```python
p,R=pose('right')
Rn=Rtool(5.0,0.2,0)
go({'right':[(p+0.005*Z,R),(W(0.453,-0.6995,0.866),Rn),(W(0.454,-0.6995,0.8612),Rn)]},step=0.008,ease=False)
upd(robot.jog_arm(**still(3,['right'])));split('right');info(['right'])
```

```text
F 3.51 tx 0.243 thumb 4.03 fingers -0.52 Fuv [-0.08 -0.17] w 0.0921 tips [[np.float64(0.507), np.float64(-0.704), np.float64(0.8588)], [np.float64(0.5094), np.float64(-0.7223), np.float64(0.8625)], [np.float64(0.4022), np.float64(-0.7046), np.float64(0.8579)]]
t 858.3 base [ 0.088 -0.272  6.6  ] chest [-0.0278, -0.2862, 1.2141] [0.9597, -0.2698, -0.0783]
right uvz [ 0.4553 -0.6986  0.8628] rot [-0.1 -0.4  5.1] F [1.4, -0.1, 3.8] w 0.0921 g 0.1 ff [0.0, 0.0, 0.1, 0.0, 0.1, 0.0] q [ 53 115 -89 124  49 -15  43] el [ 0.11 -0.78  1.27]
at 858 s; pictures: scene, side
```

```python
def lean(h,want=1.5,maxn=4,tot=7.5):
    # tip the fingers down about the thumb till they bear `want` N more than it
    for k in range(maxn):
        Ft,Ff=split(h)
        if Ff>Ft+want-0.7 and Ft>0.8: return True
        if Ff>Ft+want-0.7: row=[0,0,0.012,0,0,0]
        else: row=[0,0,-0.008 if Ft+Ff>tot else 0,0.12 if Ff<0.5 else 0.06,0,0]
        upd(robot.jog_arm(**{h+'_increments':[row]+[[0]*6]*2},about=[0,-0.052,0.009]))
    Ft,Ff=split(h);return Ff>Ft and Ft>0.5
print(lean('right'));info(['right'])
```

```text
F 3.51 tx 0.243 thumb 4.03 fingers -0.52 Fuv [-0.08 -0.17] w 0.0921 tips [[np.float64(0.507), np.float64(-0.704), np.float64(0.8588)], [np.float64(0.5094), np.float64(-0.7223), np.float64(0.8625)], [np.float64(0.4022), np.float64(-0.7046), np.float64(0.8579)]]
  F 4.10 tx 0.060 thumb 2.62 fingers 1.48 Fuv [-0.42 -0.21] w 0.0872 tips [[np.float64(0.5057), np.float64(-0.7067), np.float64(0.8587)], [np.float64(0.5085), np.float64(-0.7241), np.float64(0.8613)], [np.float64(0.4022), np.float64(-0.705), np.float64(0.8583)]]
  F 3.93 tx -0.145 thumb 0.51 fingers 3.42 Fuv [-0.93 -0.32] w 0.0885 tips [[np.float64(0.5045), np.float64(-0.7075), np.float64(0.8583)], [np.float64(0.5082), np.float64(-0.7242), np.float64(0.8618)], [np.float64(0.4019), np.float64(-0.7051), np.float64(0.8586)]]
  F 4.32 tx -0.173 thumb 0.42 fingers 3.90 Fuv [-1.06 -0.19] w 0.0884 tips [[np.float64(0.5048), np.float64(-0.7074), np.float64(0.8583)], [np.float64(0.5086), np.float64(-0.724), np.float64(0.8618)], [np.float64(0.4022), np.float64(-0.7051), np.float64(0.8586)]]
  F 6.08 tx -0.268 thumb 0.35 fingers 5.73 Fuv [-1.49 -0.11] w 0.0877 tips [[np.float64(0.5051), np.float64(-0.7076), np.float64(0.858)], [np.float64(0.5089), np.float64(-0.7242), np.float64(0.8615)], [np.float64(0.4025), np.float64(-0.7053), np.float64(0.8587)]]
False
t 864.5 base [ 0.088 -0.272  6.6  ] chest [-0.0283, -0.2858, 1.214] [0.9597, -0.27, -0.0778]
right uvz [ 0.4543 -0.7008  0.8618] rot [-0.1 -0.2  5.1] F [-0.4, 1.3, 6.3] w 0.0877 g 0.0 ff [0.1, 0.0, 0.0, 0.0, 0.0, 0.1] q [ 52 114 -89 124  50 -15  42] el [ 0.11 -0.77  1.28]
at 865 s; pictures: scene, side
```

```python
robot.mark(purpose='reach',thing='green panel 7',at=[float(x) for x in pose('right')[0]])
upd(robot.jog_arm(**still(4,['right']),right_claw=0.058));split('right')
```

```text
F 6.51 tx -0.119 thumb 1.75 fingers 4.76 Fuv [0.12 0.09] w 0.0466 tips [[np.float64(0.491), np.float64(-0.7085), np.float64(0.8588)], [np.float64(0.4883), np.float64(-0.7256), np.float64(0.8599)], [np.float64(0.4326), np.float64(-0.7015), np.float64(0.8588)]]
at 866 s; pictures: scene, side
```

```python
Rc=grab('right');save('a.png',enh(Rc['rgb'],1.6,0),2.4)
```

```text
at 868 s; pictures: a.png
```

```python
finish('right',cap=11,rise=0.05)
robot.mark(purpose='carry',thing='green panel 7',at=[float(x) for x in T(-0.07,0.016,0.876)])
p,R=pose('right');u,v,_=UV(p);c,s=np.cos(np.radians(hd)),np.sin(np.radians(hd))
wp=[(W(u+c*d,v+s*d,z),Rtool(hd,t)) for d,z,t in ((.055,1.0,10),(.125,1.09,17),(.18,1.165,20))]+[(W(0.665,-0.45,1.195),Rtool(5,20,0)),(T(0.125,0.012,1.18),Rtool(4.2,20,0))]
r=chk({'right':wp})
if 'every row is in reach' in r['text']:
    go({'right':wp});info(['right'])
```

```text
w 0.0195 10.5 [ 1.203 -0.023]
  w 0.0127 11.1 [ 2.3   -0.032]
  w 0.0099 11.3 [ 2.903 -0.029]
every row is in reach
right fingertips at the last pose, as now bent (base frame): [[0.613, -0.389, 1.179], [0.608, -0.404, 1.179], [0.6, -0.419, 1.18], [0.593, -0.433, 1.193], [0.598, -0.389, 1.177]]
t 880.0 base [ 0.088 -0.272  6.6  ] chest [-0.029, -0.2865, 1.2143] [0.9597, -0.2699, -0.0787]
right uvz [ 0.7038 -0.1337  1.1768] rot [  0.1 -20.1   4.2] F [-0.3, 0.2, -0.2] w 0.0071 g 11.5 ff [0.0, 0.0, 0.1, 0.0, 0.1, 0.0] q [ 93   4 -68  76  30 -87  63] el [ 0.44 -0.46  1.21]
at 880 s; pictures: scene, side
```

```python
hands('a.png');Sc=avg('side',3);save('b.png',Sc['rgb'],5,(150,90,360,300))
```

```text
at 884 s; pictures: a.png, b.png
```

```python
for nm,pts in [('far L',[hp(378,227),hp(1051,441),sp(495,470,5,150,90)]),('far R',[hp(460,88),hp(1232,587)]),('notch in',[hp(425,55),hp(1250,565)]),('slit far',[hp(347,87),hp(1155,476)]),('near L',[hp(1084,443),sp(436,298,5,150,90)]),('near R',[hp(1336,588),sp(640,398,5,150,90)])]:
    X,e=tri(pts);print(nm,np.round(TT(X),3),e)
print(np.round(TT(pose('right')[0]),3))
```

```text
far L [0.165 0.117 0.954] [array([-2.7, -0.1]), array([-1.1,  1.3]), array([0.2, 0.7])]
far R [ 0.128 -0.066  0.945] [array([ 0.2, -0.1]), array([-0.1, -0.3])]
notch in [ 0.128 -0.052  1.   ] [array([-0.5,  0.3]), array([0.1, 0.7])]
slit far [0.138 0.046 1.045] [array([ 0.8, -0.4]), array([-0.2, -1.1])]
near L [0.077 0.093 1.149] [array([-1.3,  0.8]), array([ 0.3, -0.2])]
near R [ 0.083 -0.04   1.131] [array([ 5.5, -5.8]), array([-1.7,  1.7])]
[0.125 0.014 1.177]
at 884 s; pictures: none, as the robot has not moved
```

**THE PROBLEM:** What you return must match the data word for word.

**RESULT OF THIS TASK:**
```python
p,R=pose('right')
Rn=Rtool(5.0,0.2,0)
go({'right':[(p+0.005*Z,R),(W(0.453,-0.6995,0.866),Rn),(W(0.454,-0.6995,0.8612),Rn)]},step=0.008,ease=False)
upd(robot.jog_arm(**still(3,['right'])));split('right');info(['right'])
```

```text
F 3.51 tx 0.243 thumb 4.03 fingers -0.52 Fuv [-0.08 -0.17] w 0.0921 tips [[np.float64(0.507), np.float64(-0.704), np.float64(0.8588)], [np.float64(0.5094), np.float64(-0.7223), np.float64(0.8625)], [np.float64(0.4022), np.float64(-0.7046), np.float64(0.8579)]]
t 858.3 base [ 0.088 -0.272  6.6  ] chest [-0.0278, -0.2862, 1.2141] [0.9597, -0.2698, -0.0783]
right uvz [ 0.4553 -0.6986  0.8628] rot [-0.1 -0.4  5.1] F [1.4, -0.1, 3.8] w 0.0921 g 0.1 ff [0.0, 0.0, 0.1, 0.0, 0.1, 0.0] q [ 53 115 -89 124  49 -15  43] el [ 0.11 -0.78  1.27]
at 858 s; pictures: scene, side
```

```python
def lean(h,want=1.5,maxn=4,tot=7.5):
    # tip the fingers down about the thumb till they bear `want` N more than it
    for k in range(maxn):
        Ft,Ff=split(h)
        if Ff>Ft+want-0.7 and Ft>0.8: return True
        if Ff>Ft+want-0.7: row=[0,0,0.012,0,0,0]
        else: row=[0,0,-0.008 if Ft+Ff>tot else 0,0.12 if Ff<0.5 else 0.06,0,0]
        upd(robot.jog_arm(**{h+'_increments':[row]+[[0]*6]*2},about=[0,-0.052,0.009]))
    Ft,Ff=split(h);return Ff>Ft and Ft>0.5
print(lean('right'));info(['right'])
```

```text
F 3.51 tx 0.243 thumb 4.03 fingers -0.52 Fuv [-0.08 -0.17] w 0.0921 tips [[np.float64(0.507), np.float64(-0.704), np.float64(0.8588)], [np.float64(0.5094), np.float64(-0.7223), np.float64(0.8625)], [np.float64(0.4022), np.float64(-0.7046), np.float64(0.8579)]]
  F 4.10 tx 0.060 thumb 2.62 fingers 1.48 Fuv [-0.42 -0.21] w 0.0872 tips [[np.float64(0.5057), np.float64(-0.7067), np.float64(0.8587)], [np.float64(0.5085), np.float64(-0.7241), np.float64(0.8613)], [np.float64(0.4022), np.float64(-0.705), np.float64(0.8583)]]
  F 3.93 tx -0.145 thumb 0.51 fingers 3.42 Fuv [-0.93 -0.32] w 0.0885 tips [[np.float64(0.5045), np.float64(-0.7075), np.float64(0.8583)], [np.float64(0.5082), np.float64(-0.7242), np.float64(0.8618)], [np.float64(0.4019), np.float64(-0.7051), np.float64(0.8586)]]
  F 4.32 tx -0.173 thumb 0.42 fingers 3.90 Fuv [-1.06 -0.19] w 0.0884 tips [[np.float64(0.5048), np.float64(-0.7074), np.float64(0.8583)], [np.float64(0.5086), np.float64(-0.724), np.float64(0.8618)], [np.float64(0.4022), np.float64(-0.7051), np.float64(0.8586)]]
  F 6.08 tx -0.268 thumb 0.35 fingers 5.73 Fuv [-1.49 -0.11] w 0.0877 tips [[np.float64(0.5051), np.float64(-0.7076), np.float64(0.858)], [np.float64(0.5089), np.float64(-0.7242), np.float64(0.8615)], [np.float64(0.4025), np.float64(-0.7053), np.float64(0.8587)]]
False
t 864.5 base [ 0.088 -0.272  6.6  ] chest [-0.0283, -0.2858, 1.214] [0.9597, -0.27, -0.0778]
right uvz [ 0.4543 -0.7008  0.8618] rot [-0.1 -0.2  5.1] F [-0.4, 1.3, 6.3] w 0.0877 g 0.0 ff [0.1, 0.0, 0.0, 0.0, 0.0, 0.1] q [ 52 114 -89 124  50 -15  42] el [ 0.11 -0.77  1.28]
at 865 s; pictures: scene, side
```

```python
robot.mark(purpose='reach',thing='green panel 7',at=[float(x) for x in pose('right')[0]])
upd(robot.jog_arm(**still(4,['right']),right_claw=0.058));split('right')
```

```text
F 6.51 tx -0.119 thumb 1.75 fingers 4.76 Fuv [0.12 0.09] w 0.0466 tips [[np.float64(0.491), np.float64(-0.7085), np.float64(0.8588)], [np.float64(0.4883), np.float64(-0.7256), np.float64(0.8599)], [np.float64(0.4326), np.float64(-0.7015), np.float64(0.8588)]]
at 866 s; pictures: scene, side
```

```python
Rc=grab('right');save('a.png',enh(Rc['rgb'],1.6,0),2.4)
```

```text
at 868 s; pictures: a.png
```

```python
finish('right',cap=11,rise=0.05)
robot.mark(purpose='carry',thing='green panel 7',at=[float(x) for x in T(-0.07,0.016,0.876)])
p,R=pose('right');u,v,_=UV(p);c,s=np.cos(np.radians(hd)),np.sin(np.radians(hd))
wp=[(W(u+c*d,v+s*d,z),Rtool(hd,t)) for d,z,t in ((.055,1.0,10),(.125,1.09,17),(.18,1.165,20))]+[(W(0.665,-0.45,1.195),Rtool(5,20,0)),(T(0.125,0.012,1.18),Rtool(4.2,20,0))]
r=chk({'right':wp})
if 'every row is in reach' in r['text']:
    go({'right':wp});info(['right'])
```

```text
w 0.0195 10.5 [ 1.203 -0.023]
  w 0.0127 11.1 [ 2.3   -0.032]
  w 0.0099 11.3 [ 2.903 -0.029]
every row is in reach
right fingertips at the last pose, as now bent (base frame): [[0.613, -0.389, 1.179], [0.608, -0.404, 1.179], [0.6, -0.419, 1.18], [0.593, -0.433, 1.193], [0.598, -0.389, 1.177]]
t 880.0 base [ 0.088 -0.272  6.6  ] chest [-0.029, -0.2865, 1.2143] [0.9597, -0.2699, -0.0787]
right uvz [ 0.7038 -0.1337  1.1768] rot [  0.1 -20.1   4.2] F [-0.3, 0.2, -0.2] w 0.0071 g 11.5 ff [0.0, 0.0, 0.1, 0.0, 0.1, 0.0] q [ 93   4 -68  76  30 -87  63] el [ 0.44 -0.46  1.21]
at 880 s; pictures: scene, side
```

```python
hands('a.png');Sc=avg('side',3);save('b.png',Sc['rgb'],5,(150,90,360,300))
```

```text
at 884 s; pictures: a.png, b.png
```

```python
for nm,pts in [('far L',[hp(378,227),hp(1051,441),sp(495,470,5,150,90)]),('far R',[hp(460,88),hp(1232,587)]),('notch in',[hp(425,55),hp(1250,565)]),('slit far',[hp(347,87),hp(1155,476)]),('near L',[hp(1084,443),sp(436,298,5,150,90)]),('near R',[hp(1336,588),sp(640,398,5,150,90)])]:
    X,e=tri(pts);print(nm,np.round(TT(X),3),e)
print(np.round(TT(pose('right')[0]),3))
```

```text
far L [0.165 0.117 0.954] [array([-2.7, -0.1]), array([-1.1,  1.3]), array([0.2, 0.7])]
far R [ 0.128 -0.066  0.945] [array([ 0.2, -0.1]), array([-0.1, -0.3])]
notch in [ 0.128 -0.052  1.   ] [array([-0.5,  0.3]), array([0.1, 0.7])]
slit far [0.138 0.046 1.045] [array([ 0.8, -0.4]), array([-0.2, -1.1])]
near L [0.077 0.093 1.149] [array([-1.3,  0.8]), array([ 0.3, -0.2])]
near R [ 0.083 -0.04   1.131] [array([ 5.5, -5.8]), array([-1.7,  1.7])]
[0.125 0.014 1.177]
at 884 s; pictures: none, as the robot has not moved
```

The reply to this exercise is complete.